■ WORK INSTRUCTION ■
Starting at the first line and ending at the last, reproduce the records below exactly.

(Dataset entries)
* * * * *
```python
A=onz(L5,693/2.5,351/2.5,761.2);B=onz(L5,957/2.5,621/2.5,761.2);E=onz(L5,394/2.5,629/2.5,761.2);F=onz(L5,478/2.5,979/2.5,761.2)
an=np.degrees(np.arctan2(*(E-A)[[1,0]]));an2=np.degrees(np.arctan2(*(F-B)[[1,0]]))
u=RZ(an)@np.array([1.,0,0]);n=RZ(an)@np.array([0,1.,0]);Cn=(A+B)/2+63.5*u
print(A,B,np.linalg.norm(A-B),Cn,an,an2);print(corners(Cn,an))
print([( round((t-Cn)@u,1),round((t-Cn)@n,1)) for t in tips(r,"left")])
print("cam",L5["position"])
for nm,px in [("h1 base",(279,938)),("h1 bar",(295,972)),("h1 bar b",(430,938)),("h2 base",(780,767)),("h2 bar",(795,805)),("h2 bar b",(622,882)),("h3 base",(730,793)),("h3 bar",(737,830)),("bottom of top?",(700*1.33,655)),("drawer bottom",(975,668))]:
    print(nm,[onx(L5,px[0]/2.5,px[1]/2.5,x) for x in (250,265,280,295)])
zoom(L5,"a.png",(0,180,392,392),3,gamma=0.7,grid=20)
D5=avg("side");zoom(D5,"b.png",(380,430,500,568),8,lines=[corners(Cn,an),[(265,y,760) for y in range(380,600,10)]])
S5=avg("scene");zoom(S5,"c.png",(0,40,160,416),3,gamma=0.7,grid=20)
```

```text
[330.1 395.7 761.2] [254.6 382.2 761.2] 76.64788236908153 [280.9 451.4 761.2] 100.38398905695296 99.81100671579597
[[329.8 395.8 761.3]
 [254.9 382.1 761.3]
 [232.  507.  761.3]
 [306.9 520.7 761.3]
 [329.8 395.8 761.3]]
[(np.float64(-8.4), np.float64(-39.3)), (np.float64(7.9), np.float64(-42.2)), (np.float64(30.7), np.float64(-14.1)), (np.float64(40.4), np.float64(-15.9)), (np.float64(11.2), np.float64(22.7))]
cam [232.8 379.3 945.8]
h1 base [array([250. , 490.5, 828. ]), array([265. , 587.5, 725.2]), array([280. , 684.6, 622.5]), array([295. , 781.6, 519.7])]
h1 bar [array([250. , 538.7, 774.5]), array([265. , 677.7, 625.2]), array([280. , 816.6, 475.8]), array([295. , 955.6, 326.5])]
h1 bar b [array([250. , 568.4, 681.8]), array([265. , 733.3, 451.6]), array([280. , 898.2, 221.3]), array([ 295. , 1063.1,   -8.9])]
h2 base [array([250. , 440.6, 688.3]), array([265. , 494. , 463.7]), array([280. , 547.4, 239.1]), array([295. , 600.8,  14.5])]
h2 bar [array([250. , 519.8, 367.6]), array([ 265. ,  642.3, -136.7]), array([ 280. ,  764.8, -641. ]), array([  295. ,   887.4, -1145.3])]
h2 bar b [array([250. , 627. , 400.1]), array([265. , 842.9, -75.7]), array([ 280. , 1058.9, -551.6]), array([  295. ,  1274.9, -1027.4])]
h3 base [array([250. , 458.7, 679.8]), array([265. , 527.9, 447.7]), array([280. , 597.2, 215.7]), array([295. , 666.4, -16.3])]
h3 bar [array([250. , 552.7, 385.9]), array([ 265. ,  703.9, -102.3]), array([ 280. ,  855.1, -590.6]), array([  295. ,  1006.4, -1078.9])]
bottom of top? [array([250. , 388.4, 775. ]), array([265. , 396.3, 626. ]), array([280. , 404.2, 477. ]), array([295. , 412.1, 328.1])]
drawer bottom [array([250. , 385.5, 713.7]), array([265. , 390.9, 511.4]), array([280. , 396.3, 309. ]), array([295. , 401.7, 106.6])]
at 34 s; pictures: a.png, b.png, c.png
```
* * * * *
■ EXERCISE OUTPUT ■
```python
A=onz(L5,693/2.5,351/2.5,761.2);B=onz(L5,957/2.5,621/2.5,761.2);E=onz(L5,394/2.5,629/2.5,761.2);F=onz(L5,478/2.5,979/2.5,761.2)
an=np.degrees(np.arctan2(*(E-A)[[1,0]]));an2=np.degrees(np.arctan2(*(F-B)[[1,0]]))
u=RZ(an)@np.array([1.,0,0]);n=RZ(an)@np.array([0,1.,0]);Cn=(A+B)/2+63.5*u
print(A,B,np.linalg.norm(A-B),Cn,an,an2);print(corners(Cn,an))
print([( round((t-Cn)@u,1),round((t-Cn)@n,1)) for t in tips(r,"left")])
print("cam",L5["position"])
for nm,px in [("h1 base",(279,938)),("h1 bar",(295,972)),("h1 bar b",(430,938)),("h2 base",(780,767)),("h2 bar",(795,805)),("h2 bar b",(622,882)),("h3 base",(730,793)),("h3 bar",(737,830)),("bottom of top?",(700*1.33,655)),("drawer bottom",(975,668))]:
    print(nm,[onx(L5,px[0]/2.5,px[1]/2.5,x) for x in (250,265,280,295)])
zoom(L5,"a.png",(0,180,392,392),3,gamma=0.7,grid=20)
D5=avg("side");zoom(D5,"b.png",(380,430,500,568),8,lines=[corners(Cn,an),[(265,y,760) for y in range(380,600,10)]])
S5=avg("scene");zoom(S5,"c.png",(0,40,160,416),3,gamma=0.7,grid=20)
```

```text
[330.1 395.7 761.2] [254.6 382.2 761.2] 76.64788236908153 [280.9 451.4 761.2] 100.38398905695296 99.81100671579597
[[329.8 395.8 761.3]
 [254.9 382.1 761.3]
 [232.  507.  761.3]
 [306.9 520.7 761.3]
 [329.8 395.8 761.3]]
[(np.float64(-8.4), np.float64(-39.3)), (np.float64(7.9), np.float64(-42.2)), (np.float64(30.7), np.float64(-14.1)), (np.float64(40.4), np.float64(-15.9)), (np.float64(11.2), np.float64(22.7))]
cam [232.8 379.3 945.8]
h1 base [array([250. , 490.5, 828. ]), array([265. , 587.5, 725.2]), array([280. , 684.6, 622.5]), array([295. , 781.6, 519.7])]
h1 bar [array([250. , 538.7, 774.5]), array([265. , 677.7, 625.2]), array([280. , 816.6, 475.8]), array([295. , 955.6, 326.5])]
h1 bar b [array([250. , 568.4, 681.8]), array([265. , 733.3, 451.6]), array([280. , 898.2, 221.3]), array([ 295. , 1063.1,   -8.9])]
h2 base [array([250. , 440.6, 688.3]), array([265. , 494. , 463.7]), array([280. , 547.4, 239.1]), array([295. , 600.8,  14.5])]
h2 bar [array([250. , 519.8, 367.6]), array([ 265. ,  642.3, -136.7]), array([ 280. ,  764.8, -641. ]), array([  295. ,   887.4, -1145.3])]
h2 bar b [array([250. , 627. , 400.1]), array([265. , 842.9, -75.7]), array([ 280. , 1058.9, -551.6]), array([  295. ,  1274.9, -1027.4])]
h3 base [array([250. , 458.7, 679.8]), array([265. , 527.9, 447.7]), array([280. , 597.2, 215.7]), array([295. , 666.4, -16.3])]
h3 bar [array([250. , 552.7, 385.9]), array([ 265. ,  703.9, -102.3]), array([ 280. ,  855.1, -590.6]), array([  295. ,  1006.4, -1078.9])]
bottom of top? [array([250. , 388.4, 775. ]), array([265. , 396.3, 626. ]), array([280. , 404.2, 477. ]), array([295. , 412.1, 328.1])]
drawer bottom [array([250. , 385.5, 713.7]), array([265. , 390.9, 511.4]), array([280. , 396.3, 309. ]), array([295. , 401.7, 106.6])]
at 34 s; pictures: a.png, b.png, c.png
```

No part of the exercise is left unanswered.